И вот пятый день ходят они взад-вперед по улицам и площадям. Дядя Васико не думает ни о еде, ни об отдыхе. Посмотришь на него, кажется, пальцем толкни, и упадет. А в него будто дьявол вселился. Как припустит — не догонишь… Словно выпущенная из ружья пуля, в сторону не свернет.
К вечеру ноги больше не подчиняются Гаянэ. Вымокшая под дождем, она, добравшись до дому, валится на кровать и сама не знает — спит или бодрствует. Голова кружится, перед глазами мелькают грязные улицы, съежившиеся от холода прохожие…

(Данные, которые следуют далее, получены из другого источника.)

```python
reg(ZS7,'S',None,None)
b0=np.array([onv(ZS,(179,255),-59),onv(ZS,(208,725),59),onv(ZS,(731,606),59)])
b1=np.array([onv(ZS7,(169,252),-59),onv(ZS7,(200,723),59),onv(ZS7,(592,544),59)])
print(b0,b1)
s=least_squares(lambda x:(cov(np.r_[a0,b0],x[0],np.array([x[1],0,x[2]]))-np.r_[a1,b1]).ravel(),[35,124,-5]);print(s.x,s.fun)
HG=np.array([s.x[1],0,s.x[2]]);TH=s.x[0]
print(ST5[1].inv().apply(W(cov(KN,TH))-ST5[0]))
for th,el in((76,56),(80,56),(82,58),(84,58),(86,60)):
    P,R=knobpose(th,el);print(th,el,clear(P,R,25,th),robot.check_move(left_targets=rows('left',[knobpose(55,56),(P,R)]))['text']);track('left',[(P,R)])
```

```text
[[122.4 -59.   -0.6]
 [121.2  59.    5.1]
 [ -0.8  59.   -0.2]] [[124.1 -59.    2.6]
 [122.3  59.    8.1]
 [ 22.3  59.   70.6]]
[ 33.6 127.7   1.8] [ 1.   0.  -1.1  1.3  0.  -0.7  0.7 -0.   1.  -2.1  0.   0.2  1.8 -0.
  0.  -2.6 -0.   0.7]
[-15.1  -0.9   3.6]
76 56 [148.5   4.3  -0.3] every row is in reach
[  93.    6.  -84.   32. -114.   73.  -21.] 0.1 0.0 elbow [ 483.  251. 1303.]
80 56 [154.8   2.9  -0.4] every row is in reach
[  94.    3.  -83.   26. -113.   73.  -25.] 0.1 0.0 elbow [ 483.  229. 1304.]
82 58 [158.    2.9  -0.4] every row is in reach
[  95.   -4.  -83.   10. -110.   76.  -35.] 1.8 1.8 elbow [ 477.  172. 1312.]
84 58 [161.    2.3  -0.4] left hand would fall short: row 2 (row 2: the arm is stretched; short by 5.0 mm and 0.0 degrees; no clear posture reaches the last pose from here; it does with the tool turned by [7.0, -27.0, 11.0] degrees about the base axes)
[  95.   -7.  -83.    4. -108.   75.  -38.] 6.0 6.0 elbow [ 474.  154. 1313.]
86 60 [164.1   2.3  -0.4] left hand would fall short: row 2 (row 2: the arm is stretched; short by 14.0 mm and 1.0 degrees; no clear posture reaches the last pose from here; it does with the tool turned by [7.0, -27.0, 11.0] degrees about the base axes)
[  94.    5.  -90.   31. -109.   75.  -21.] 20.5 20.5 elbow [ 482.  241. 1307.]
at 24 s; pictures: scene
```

Безрадостному мартовскому дождю, кажется, не будет конца. С неба словно иголки сыплются, холодные, острые. Один или два дня еще кое-как можно перетерпеть, но ведь они даже на след рыбаков не напали. Ищи ветра в поле!
Начкепия сегодня сказал Гаянэ: ты не знаешь, что за человек Кедия. Над его головой и муха не пролетит, такой он гордец, а в вашем доме его одурачили, большевистскую листовку в карман положили!
— Что плохого было в той бумажке? — спросила Гаянэ.
— Ничего, кроме брани в адрес нашего правительства. Ты что, большевиков не знаешь!
Знает, как не знать, Гоча Калмахелидзе часто говорил: людоеды-большевики потому и борются с ними, что хотят Грузию России запродать.
— Ой, мамочка! В тот вечер все начальство у нас было, как они только посмели в дом явиться!
— Поэтому я и говорю тебе: если мы не стреножим этих ребят, не видать твоему хозяину министерского портфеля! — сказал Начкепия.
Голодная, закутанная в ветхую шаль, девушка целыми днями бродит по городу, чтобы найти врагов своего доброго хозяина. У Гаянэ сердце в пятки уходит, как представит, что у Гочи могут быть неприятности на службе. Но выше головы не прыгнешь. Когда обессилевшая Гаянэ вечером приходила домой, ее встречали обычные дела и обязанности. Прежде чем лечь спать, она должна все убрать, перемыть посуду, вычистить столовое серебро, до блеска натереть котлы и кастрюли. И еще ей надлежит безропотно слушать ворчание хозяйки: ты-де целыми днями гуляешь, а я тут на части рвусь.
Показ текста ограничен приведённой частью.